The findings of this study of the various effects that result from EE2 exposure point to the likelihood of ecological consequences. The ecological impact of estrogenic-endocrine disruptors is typically mediated by effects on reproduction (Lange et al. 2001). The present study’s observations of delayed sexual maturity, smaller female body size (a variable known to be inversely related to fecundity), and reduced offspring production (in part due to fewer broods produced) all point to effects on reproduction being crucial here as well. Furthermore, the finding that EE2 not only affected offspring production but also survival in the next generation indicates the potential for impact at the population level. While this is being evaluated in an accompanying study, the potential for negative effects was clearly demonstrated for an oviparous fish species (the fathead minnow) in a whole lake study conducted at the Experimental Lakes Area in Ontario, Canada (Kidd et al. 2007). That study showed that the exposure resulted in reproductive failure and the collapse of the fathead minnow population in an EE2-dosed lake.

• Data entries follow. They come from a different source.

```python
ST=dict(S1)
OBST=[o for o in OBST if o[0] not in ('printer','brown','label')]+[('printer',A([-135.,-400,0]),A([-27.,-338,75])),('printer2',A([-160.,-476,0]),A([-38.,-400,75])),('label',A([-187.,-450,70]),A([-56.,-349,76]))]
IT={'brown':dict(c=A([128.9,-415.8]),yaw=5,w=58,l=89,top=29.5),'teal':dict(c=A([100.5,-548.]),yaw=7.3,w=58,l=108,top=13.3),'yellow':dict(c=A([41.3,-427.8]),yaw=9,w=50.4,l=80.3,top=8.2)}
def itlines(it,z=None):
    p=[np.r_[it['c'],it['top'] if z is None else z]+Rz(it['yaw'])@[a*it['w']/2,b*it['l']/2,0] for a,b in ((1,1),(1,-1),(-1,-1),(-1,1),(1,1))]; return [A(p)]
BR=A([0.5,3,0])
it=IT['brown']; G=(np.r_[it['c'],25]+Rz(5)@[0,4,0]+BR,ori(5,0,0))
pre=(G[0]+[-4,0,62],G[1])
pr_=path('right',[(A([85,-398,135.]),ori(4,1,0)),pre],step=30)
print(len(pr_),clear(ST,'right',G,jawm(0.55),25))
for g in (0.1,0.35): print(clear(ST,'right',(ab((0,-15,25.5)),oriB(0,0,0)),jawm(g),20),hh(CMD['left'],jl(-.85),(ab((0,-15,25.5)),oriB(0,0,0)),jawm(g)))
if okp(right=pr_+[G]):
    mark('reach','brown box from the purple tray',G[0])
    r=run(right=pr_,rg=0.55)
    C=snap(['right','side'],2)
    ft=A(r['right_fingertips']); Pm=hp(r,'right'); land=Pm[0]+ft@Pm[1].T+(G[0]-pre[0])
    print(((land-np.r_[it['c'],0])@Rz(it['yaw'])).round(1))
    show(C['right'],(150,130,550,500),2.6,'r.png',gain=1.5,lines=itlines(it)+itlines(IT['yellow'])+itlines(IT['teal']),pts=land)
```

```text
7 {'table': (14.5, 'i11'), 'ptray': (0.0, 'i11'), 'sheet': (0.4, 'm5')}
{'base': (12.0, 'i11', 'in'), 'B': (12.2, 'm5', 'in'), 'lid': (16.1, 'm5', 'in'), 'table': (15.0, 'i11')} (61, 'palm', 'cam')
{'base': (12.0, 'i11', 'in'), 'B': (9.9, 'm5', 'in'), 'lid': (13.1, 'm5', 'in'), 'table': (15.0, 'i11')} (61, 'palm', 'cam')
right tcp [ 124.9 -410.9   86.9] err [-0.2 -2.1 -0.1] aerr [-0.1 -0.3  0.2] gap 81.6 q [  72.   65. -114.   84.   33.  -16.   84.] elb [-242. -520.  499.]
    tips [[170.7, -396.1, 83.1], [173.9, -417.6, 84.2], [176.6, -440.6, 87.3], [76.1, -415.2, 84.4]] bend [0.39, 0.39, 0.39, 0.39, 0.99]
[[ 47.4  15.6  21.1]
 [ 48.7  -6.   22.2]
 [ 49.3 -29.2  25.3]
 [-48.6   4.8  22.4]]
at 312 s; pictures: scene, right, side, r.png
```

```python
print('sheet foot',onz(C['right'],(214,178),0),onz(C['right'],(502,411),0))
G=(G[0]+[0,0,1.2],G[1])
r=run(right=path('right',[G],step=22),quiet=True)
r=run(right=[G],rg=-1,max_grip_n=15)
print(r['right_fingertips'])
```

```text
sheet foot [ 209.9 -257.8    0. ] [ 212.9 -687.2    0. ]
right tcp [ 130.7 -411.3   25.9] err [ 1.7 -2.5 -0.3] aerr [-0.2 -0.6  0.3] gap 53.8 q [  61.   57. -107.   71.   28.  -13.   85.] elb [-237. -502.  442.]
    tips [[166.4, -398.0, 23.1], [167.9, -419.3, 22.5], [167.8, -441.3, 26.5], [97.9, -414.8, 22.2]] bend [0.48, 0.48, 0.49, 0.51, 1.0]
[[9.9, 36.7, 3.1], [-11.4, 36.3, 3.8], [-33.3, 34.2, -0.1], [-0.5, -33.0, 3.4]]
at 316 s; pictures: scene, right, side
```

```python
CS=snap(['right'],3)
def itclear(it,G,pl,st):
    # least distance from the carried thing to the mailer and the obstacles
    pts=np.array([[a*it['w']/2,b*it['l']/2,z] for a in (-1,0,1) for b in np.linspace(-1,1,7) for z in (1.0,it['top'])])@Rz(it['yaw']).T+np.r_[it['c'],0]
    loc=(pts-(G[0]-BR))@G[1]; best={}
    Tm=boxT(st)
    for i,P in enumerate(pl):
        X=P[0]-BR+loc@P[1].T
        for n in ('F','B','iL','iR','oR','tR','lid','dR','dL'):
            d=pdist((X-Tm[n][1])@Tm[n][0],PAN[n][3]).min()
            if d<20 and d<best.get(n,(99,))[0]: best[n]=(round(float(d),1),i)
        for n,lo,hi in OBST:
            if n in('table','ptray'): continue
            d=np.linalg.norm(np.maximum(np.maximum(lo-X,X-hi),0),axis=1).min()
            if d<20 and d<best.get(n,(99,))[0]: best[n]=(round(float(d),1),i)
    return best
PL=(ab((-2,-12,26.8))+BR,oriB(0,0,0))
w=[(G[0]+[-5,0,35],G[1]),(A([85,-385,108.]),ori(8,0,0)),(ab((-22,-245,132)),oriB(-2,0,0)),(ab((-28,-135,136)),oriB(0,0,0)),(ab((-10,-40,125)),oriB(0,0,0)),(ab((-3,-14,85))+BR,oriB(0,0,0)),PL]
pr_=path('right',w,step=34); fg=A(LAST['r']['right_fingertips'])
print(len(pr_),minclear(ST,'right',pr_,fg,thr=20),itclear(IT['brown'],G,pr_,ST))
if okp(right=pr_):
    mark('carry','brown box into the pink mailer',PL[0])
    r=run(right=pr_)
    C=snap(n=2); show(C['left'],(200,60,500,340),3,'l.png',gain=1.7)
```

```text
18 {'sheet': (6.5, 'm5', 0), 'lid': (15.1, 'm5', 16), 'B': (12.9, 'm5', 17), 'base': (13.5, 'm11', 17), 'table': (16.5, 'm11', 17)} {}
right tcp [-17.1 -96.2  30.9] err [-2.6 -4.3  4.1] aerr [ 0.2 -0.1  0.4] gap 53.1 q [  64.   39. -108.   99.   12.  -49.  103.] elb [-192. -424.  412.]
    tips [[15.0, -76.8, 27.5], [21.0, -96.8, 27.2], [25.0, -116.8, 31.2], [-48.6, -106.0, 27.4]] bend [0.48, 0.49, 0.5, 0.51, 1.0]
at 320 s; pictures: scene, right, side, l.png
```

In long-term, EE2-exposure studies with the oviparous fish species roach (Rutilus rutilus), fathead minnow (Pimephales promelas), zebrafish (Danio rerio), and medaka (Oryzias latipes), the observed effects included the presence of males with female-like gonad morphology or fully sex-reversed males, populations become female-only, decreases in body size for both sexes, and decreases in fertilization and hatching success (Faulk et al. 1999; Rolland 2000; Sumpter 2005; Yan et al. 2012). The present study did not find any evidence of sex-reversed males, and the effect on male body size was opposite to the effect observed in oviparous fish. The larger male body size also was observed in the viviparous guppy (Kristensen et al. 2005), indicating that this response in males may differ fundamentally between viviparous and oviparous fish. The present study’s observed effects on time-to-sexual maturity, reproduction, and offspring survival were similar in direction to effects observed in oviparous fish but appeared to be more severe and to occur more rapidly in least killifish. These results indicate that while some specific effects of EE2 exposure may differ between viviparous and oviparous fish, the differences in environment and nutritional supply during development and the differences in the specific roles of estrogen do not appear to result in the matrotrophic viviparous least killifish being less vulnerable to effects of estrogenic endocrine disruptors, such as EE2. The severe effects on reproduction and offspring survival observed in the present study also indicate that having a K-strategy may make a fish species more vulnerable to endocrine disruptors than is the case for fish species with an r-strategy. More studies are needed to understand fully the influences of life history and reproductive strategy on the long-term environmental effects of EDCs.

Conclusions

This study showed that in least killifish continuous EE2 exposure affected growth and sexual development of both males and females, strongly reduced reproduction, and greatly reduced survival in the second generation. These results indicate that live-bearing fish with matrotrophic development and a K-strategy with respect to reproductive investment appear to be at least as vulnerable to ecological impacts from estrogenic-endocrine disruptors, such as EE2, than one would expect on the basis of the many studies conducted with egg-laying fish species.